Small bowel adenocarcinomas (SBAs) are rare carcinomas. They are asymptomatic and usually neither endoscopy nor contrast studies are performed for screening. Most of SBAs are detected at the advanced stage. Early stage SBAs are extremely rare cases.
We report a case of an intramucosal adenocarcinoma (adenocarcinoma in situ) of the ileum mucosa an ileosigmoidostomy. A few cases with adenocarcinoma in situ of small bowel have been reported . There is no report of an adenocarcinoma of the ileum following the ileocolonostomy in the literature.
A Japanese male suffered severe appendicitis and received an ileosigmoidostomy without appendectomy in 1966. A prostatectomy was performed for benign prostate hypertrophy at the age of 67. He also received medical treatment for hypertension. A regular check-up in August 2006, when the patient was 72 years of age, revealed a positive fecal occult blood test. A colonoscopy was conducted by his family practitioner and an irregular mucosal lesion with an unclear margin was detected at the ileum mucosa adjacent to the anastomosis. Histological examination of a mucosal biopsy revealed a well differentiated adenocarcinoma. He was then referred to our hospital in October 2006.
He showed no abdominal complaints upon admission. Physical examination showed no abnormal findings other than the operation scar from the bypass operation. Carcinoembryonic antigen (CEA) and carbohydrate antigen 19-9 (CA 19-9) were within the normal range. We conducted another colonoscopy and identified an ileo-colonic anastomosis 28 cm from the anal verge. It showed an irregular mucosal surface with a diameter of 4 cm at the ileum (Fig. 1). Histological analysis of the mucosal biopsy showed a well differentiated adenocarcinoma of the ileum. A small bowel series and a large bowel series revealed an ileosigmoidostomy in the right lower abdomen. Abdominal computed tomography showed an area with mild thickening in the intestine below the right lower abdominal wall. There was no finding of lymph node swelling or liver metastases.

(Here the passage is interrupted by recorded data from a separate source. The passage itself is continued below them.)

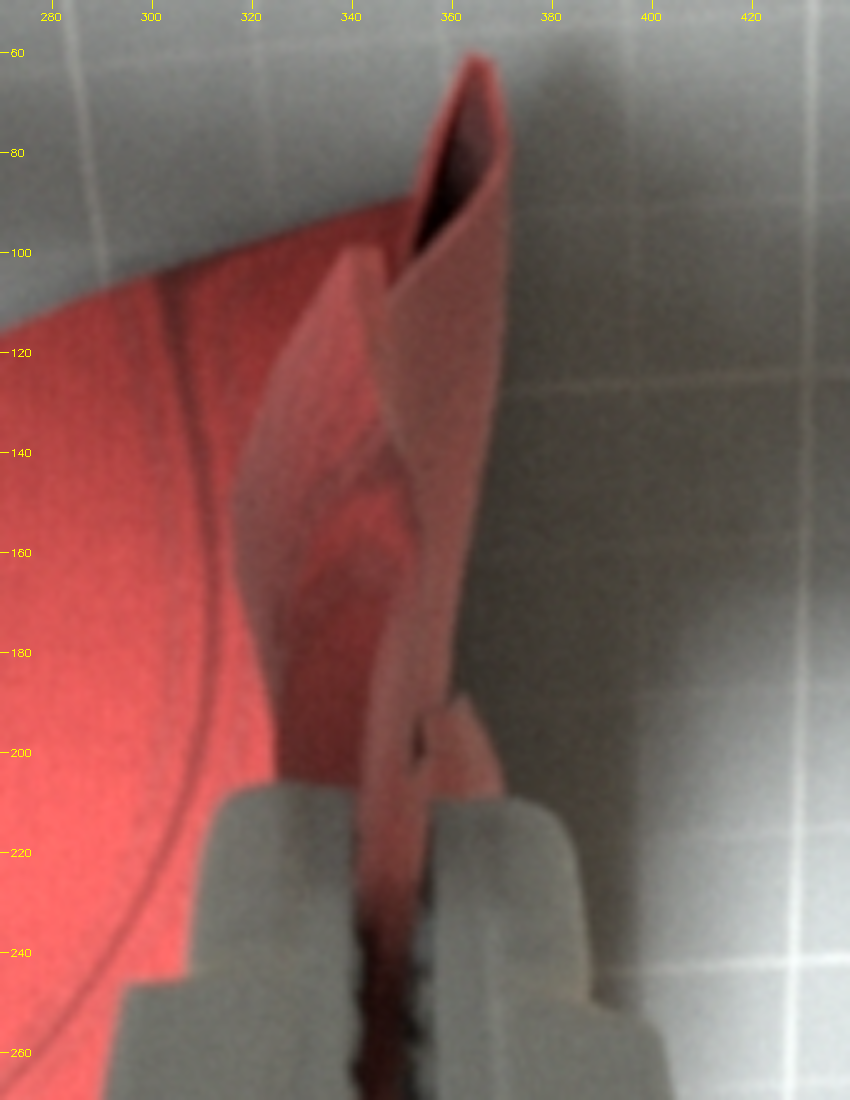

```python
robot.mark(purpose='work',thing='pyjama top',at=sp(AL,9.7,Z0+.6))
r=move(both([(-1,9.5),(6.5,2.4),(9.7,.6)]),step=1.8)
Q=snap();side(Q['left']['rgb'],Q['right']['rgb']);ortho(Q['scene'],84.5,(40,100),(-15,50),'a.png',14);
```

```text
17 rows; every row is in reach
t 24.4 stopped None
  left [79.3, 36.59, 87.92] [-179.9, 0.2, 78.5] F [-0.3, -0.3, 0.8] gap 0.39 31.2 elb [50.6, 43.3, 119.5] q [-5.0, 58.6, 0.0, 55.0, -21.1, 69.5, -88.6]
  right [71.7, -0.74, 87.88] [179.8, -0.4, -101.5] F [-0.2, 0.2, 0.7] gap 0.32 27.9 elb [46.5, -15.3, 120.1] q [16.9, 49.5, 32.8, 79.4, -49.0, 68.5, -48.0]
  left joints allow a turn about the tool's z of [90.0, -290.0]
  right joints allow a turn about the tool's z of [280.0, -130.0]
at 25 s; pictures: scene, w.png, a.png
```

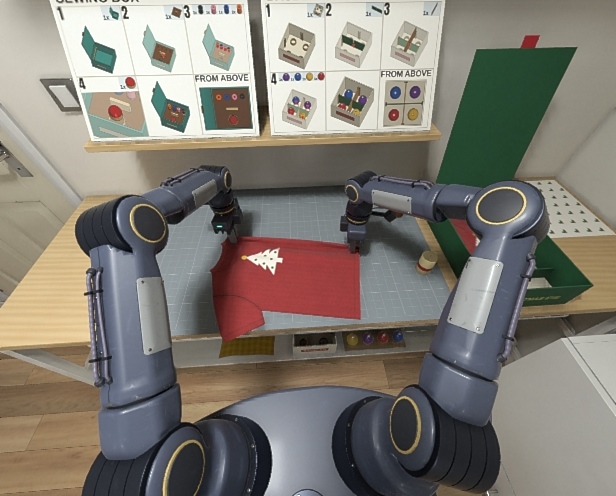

Surgical exploration was undertaken with the tentative diagnosis of carcinoma of the ileum. The ileosigmoidostomy was identified at the oral side of the ileum, 100 cm from the ileocecal valve. No definite tumor was detected at that anastomotic site. The anastomosis with 7 cm of ileum and 20 cm of sigmoid colon were resected collectively. The ileum was reconstructed by functional-end-to-end anastomosis and the sigmoid colon was reconstructed by the double stapling technique.

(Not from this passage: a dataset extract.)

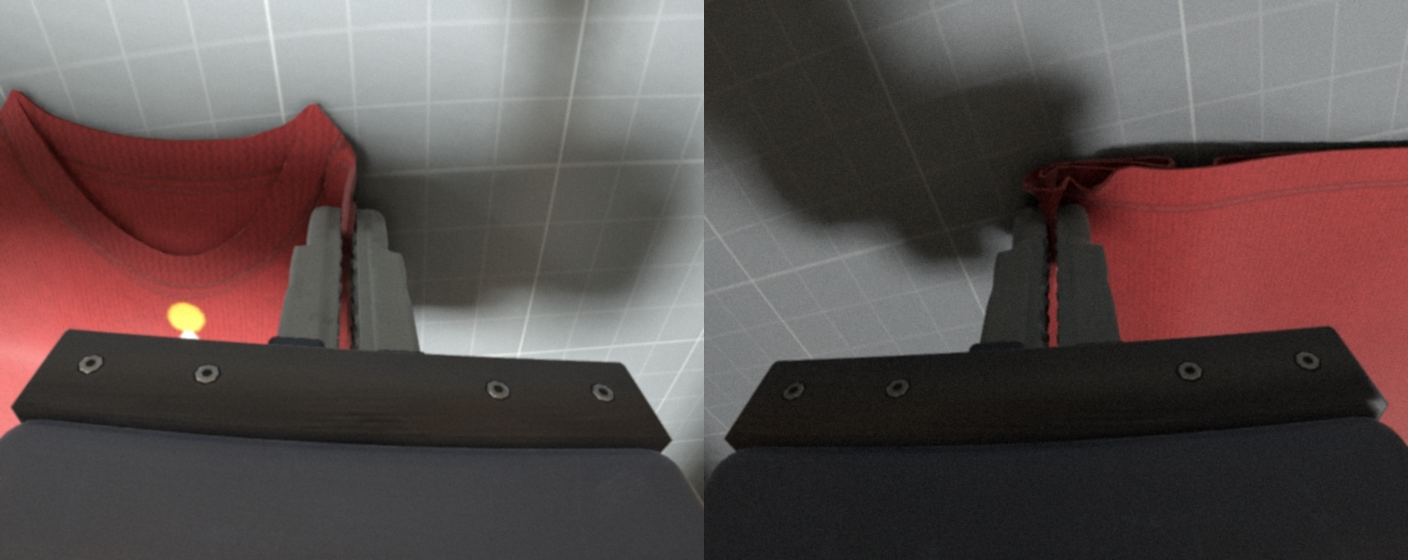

The resected specimen showed a flat mucosal lesion with a slight depression at the ileum adjacent to the anastomosis (Fig. 2). Histological examination of the specimen revealed intramucosal adenocarcinoma (Tis). It was detected in the ileum mucosa and not at the sigmoid colon side (Fig. 3A, B). Immunohistological staining of p53 protein was performed for the resected specimen with carcinoma using D0-7 (Dako Cytomation, Inc. Carpinteria, CA, USA) as the first antibody and iVIEW DAB Detection kit (Ventana Medical Systems, Inc. Tucson, AZ, USA). Over-expression of p53 protein was observed at the dysplastic gland of the ileum (Fig. 4).

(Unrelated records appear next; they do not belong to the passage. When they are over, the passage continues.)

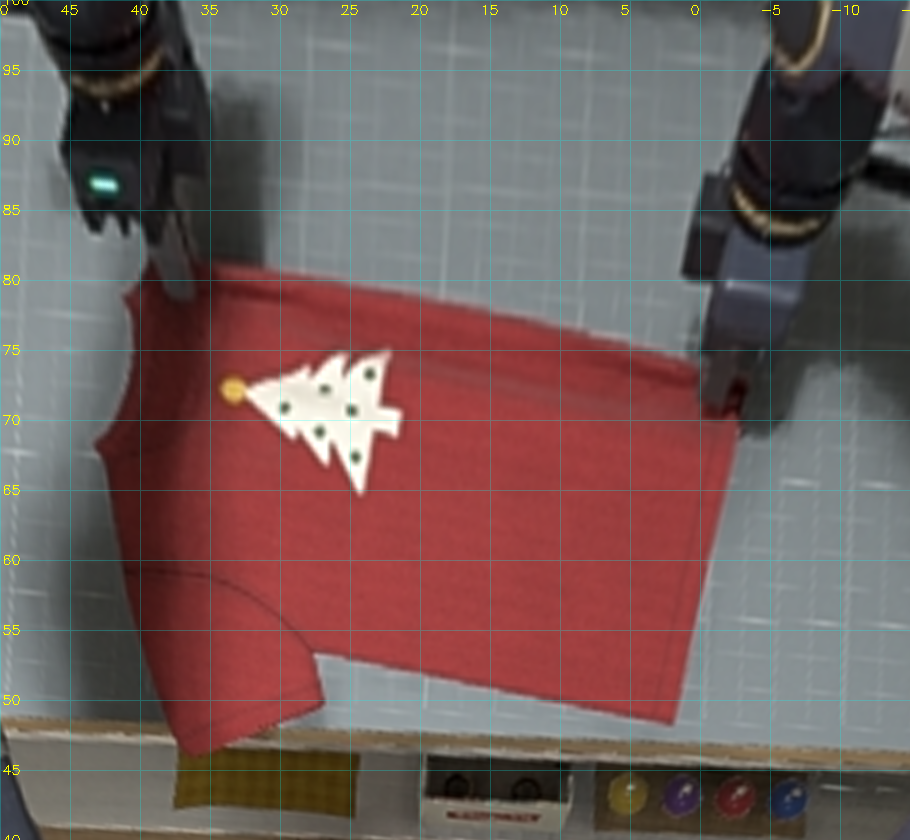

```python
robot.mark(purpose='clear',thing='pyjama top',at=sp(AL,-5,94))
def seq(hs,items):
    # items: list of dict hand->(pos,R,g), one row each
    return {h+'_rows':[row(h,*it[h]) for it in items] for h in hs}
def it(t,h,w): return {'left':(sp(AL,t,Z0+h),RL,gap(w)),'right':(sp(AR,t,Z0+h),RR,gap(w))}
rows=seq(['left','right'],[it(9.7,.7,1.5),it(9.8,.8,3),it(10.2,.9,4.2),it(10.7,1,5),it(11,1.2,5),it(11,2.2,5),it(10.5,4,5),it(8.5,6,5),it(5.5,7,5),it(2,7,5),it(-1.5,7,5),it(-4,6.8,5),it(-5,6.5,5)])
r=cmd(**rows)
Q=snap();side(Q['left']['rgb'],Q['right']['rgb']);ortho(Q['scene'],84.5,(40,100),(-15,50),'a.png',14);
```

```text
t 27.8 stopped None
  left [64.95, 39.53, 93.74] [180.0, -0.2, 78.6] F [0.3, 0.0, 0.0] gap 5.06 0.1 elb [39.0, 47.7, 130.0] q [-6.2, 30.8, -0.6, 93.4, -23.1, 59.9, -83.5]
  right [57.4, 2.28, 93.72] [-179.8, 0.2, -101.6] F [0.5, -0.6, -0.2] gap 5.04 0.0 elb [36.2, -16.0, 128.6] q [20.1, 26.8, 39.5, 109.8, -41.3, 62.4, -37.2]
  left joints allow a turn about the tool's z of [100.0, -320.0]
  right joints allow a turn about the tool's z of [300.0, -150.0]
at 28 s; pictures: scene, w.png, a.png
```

We got an informed consent from the patient to use the patient's data for a case report.
SBAs accounted for only 2.1% of new cases of all gastrointestinal malignancies in 2005 in the United States [1–3]. Further, the majority of SBAs occur in the duodenum. In fact, SBAs elsewhere than the duodenum are rare tumors, despite this area comprising more than 90% of the surface area of the gastrointestinal tract . A number of explanations for this have been proposed, including low bacterial content, neutral or alkaline environment, presence of copious lymphoid tissue with high levels of IgA and enzymes to inhibit carcinogens, and a fast transit time which reduces the exposure to carcinogens .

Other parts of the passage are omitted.